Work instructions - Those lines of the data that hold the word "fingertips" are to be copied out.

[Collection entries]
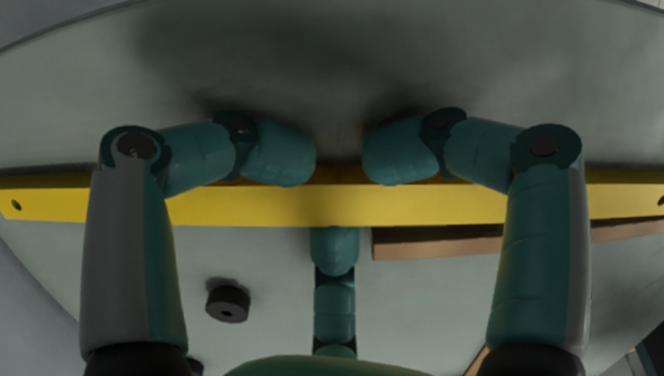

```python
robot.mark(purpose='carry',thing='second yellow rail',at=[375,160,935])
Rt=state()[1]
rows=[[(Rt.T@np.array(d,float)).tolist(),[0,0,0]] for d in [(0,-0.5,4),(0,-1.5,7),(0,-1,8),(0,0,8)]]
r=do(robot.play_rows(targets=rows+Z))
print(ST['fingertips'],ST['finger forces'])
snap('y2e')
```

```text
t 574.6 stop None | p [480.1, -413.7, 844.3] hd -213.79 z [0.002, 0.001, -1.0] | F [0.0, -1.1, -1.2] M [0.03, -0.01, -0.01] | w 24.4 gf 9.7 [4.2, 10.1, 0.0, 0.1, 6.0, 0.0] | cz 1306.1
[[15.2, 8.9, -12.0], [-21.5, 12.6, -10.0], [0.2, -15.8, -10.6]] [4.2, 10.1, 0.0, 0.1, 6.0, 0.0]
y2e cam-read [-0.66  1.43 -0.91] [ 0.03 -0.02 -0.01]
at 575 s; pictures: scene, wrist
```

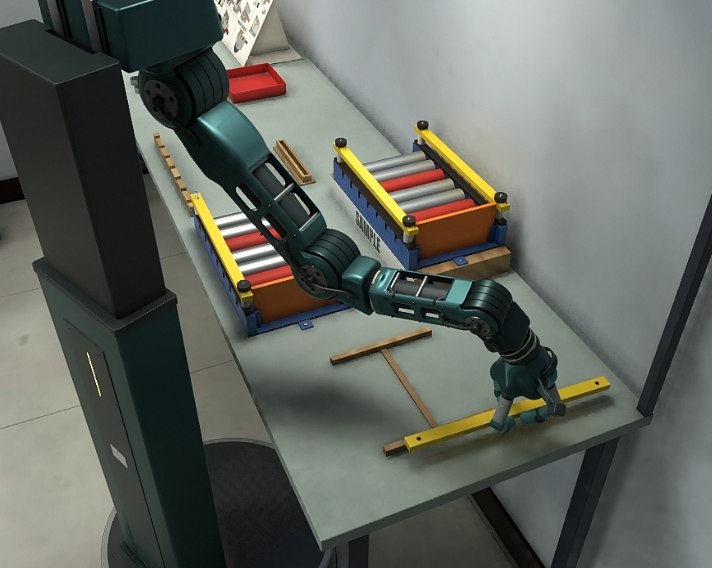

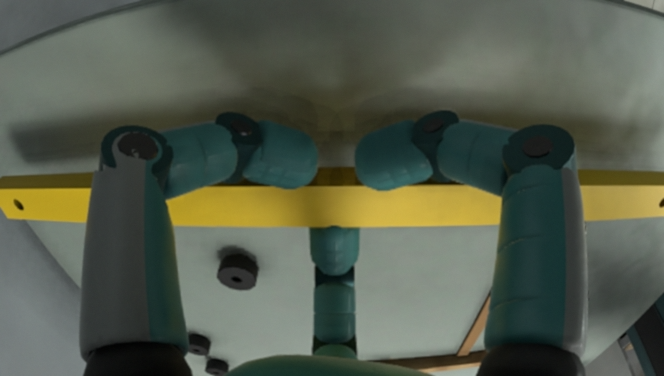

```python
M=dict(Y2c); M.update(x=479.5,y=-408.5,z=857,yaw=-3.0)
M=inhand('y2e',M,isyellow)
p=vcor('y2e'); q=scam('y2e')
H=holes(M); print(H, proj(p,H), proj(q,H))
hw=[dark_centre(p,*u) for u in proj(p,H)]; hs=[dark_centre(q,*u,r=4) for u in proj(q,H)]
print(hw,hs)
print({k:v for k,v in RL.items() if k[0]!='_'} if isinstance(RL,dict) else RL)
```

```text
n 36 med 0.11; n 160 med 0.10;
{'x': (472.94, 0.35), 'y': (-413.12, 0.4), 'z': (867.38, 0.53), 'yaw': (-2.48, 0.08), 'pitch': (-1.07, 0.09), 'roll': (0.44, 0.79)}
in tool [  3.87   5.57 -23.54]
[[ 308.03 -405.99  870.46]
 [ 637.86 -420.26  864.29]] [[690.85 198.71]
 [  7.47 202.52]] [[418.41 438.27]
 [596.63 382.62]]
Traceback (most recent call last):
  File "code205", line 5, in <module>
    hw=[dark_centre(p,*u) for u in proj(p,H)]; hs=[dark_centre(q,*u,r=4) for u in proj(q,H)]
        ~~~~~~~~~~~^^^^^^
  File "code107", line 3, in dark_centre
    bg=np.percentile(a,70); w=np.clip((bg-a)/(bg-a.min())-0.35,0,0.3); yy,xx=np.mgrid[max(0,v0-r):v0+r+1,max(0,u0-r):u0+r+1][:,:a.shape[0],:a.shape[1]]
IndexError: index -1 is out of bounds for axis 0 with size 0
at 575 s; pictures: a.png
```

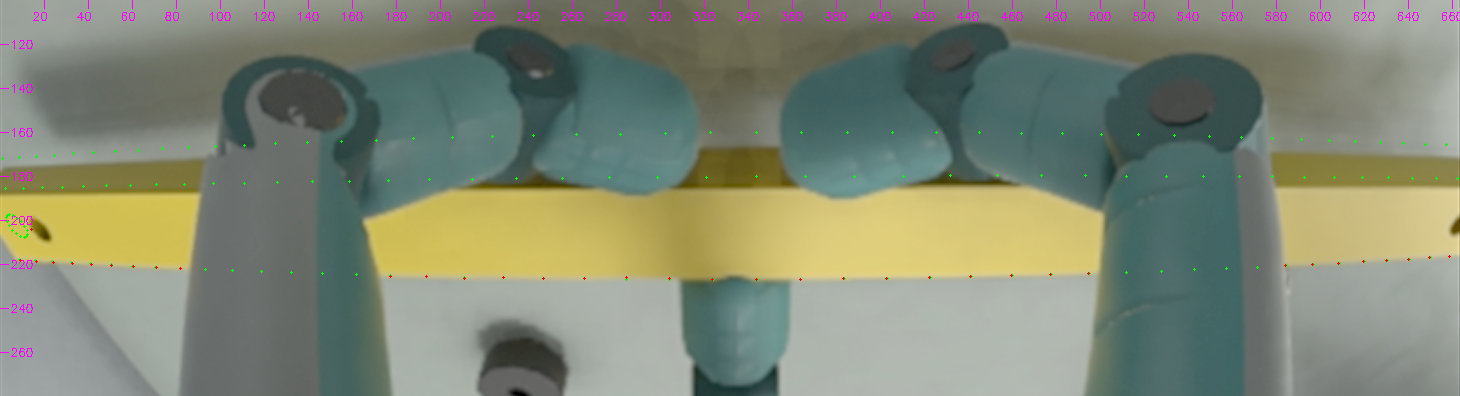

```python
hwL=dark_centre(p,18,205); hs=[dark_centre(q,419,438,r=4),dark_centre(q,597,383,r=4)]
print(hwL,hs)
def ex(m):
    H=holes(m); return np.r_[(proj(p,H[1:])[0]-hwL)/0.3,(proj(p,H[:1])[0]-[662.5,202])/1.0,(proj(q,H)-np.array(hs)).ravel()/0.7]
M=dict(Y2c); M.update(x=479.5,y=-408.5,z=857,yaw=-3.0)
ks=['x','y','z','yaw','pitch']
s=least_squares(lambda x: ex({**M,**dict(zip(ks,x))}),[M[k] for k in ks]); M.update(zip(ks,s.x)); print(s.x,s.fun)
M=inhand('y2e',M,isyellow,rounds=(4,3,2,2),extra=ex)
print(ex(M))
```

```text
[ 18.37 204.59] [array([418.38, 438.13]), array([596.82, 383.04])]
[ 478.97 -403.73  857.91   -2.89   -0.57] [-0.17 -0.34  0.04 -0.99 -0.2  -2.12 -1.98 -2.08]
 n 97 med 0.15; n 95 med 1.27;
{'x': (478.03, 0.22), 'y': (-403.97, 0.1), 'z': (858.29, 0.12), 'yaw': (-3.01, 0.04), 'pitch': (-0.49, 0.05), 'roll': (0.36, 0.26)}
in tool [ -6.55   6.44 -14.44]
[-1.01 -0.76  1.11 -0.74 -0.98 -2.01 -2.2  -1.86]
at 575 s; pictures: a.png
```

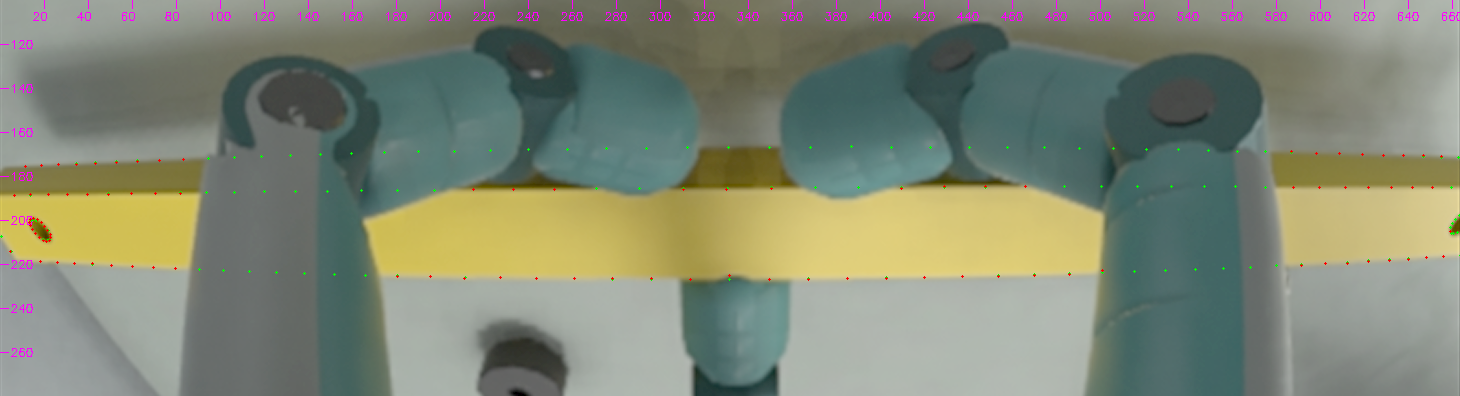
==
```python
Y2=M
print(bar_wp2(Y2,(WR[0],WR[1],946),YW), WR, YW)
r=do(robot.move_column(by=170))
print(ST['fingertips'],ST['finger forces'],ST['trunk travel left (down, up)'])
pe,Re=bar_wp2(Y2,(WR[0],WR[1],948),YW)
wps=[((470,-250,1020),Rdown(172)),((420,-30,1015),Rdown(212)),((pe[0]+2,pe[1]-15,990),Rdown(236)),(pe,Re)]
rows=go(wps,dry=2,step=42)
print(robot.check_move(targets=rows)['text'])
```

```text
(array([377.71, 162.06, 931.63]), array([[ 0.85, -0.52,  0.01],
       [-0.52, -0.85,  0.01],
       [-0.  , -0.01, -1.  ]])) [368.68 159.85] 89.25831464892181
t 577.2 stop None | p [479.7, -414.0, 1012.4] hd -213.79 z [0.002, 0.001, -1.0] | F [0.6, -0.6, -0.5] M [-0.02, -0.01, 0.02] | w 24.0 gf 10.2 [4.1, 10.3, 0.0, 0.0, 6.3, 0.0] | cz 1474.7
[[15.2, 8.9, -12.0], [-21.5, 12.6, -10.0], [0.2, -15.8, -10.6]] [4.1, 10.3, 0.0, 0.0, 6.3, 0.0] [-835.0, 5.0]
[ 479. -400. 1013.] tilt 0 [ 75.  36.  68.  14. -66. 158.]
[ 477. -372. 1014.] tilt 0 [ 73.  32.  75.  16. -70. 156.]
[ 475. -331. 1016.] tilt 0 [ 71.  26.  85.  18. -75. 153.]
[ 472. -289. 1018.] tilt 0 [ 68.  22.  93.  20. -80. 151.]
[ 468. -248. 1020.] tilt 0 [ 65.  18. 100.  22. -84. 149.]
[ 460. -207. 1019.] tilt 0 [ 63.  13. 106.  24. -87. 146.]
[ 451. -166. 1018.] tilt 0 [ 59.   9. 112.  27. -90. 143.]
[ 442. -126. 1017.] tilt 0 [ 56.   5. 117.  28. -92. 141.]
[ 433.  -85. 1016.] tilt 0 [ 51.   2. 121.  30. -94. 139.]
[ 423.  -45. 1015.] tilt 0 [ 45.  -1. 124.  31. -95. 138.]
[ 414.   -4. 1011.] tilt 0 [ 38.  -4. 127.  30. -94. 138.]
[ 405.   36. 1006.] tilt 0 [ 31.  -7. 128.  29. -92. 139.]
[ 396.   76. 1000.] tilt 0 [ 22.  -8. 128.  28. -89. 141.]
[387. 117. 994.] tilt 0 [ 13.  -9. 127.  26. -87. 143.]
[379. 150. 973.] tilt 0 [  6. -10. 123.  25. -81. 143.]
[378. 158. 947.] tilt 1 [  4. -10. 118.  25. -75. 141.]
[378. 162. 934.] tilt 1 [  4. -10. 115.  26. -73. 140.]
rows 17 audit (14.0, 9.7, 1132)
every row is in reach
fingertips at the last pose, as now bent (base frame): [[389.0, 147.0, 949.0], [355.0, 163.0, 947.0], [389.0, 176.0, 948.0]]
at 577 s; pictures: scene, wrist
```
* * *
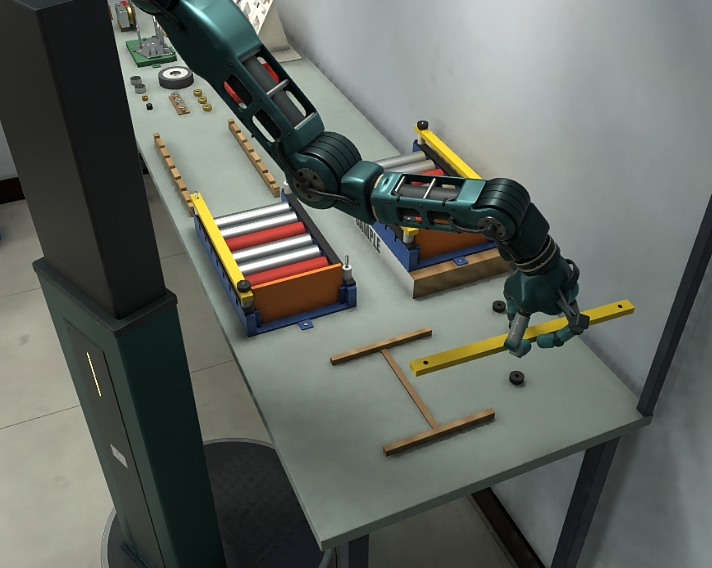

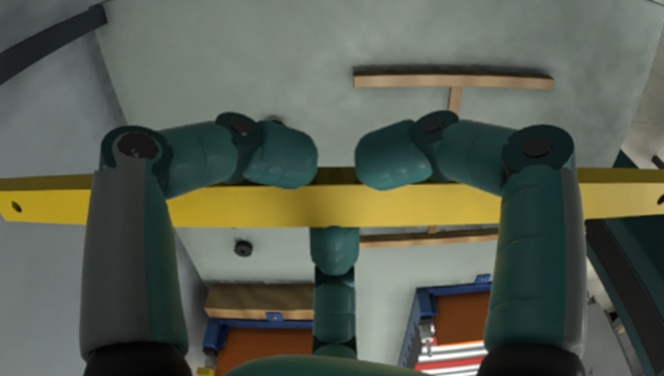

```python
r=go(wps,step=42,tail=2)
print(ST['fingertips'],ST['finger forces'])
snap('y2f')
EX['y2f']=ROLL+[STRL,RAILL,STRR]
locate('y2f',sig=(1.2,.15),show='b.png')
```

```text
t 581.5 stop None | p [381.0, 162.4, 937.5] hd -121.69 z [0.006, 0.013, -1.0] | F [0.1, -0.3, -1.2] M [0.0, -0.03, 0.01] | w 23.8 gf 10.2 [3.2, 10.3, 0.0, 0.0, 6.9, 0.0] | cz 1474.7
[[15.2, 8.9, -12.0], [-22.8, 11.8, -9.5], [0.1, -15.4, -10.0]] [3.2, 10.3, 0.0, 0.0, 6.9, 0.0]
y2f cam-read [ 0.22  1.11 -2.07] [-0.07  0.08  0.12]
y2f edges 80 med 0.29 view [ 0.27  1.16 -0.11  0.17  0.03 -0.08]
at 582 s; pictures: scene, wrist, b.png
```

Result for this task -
print(ST['fingertips'],ST['finger forces'])
print(ST['fingertips'],ST['finger forces'],ST['trunk travel left (down, up)'])
fingertips at the last pose, as now bent (base frame): [[389.0, 147.0, 949.0], [355.0, 163.0, 947.0], [389.0, 176.0, 948.0]]
print(ST['fingertips'],ST['finger forces'])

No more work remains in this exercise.